And with these kids, it was really similar. I was human with them. I laughed with them. We went to movies together, and we joked around and goofed off. It becomes almost this mode of therapy or social work when we’re sitting down for such a long time and we’re just sharing space together, and I’m just giving them the opportunity to just work out their feelings wherever those feelings go. I was never trying to decide what the narrative would be or decide what their story was. My goal was to let them figure it out and just listen and guide them along the way. That was really my process of all this: just reminding them that we’re two people sharing space, and then with that space, letting them use it for whatever they wanted to.

I wanted this book, at the end of the day, to feel like a reflection of them. I wanted it to feel like something they look back 20 years from now and they’re really proud of, rather than feeling like their voice was taken away again.

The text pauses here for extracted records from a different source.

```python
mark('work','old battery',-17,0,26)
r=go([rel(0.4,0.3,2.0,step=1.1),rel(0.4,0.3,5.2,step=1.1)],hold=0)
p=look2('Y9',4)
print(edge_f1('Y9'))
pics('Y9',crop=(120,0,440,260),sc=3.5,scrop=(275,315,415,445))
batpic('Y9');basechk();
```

Stef: Actually, that goes straight into the next question that I have. One thing that I thought was really interesting is all the different approaches and different viewpoints the kids have about their identities, how they want to approach their identities in the future, and talk about their identities, and how they want to make the world a little bit better for other people who are like them. There are kids like Mykah, who seem kind of compelled to do that kind of work. And then on the other hand, we have kids like Clint and Kylie who are, as of right now, less attracted to doing that kind of stuff. And I liked that those stories were included in the book also. As a writer, you have a choice to include those parts or not. What were you hoping people might learn from all these disparate experiences and desires and from the differences in their stories?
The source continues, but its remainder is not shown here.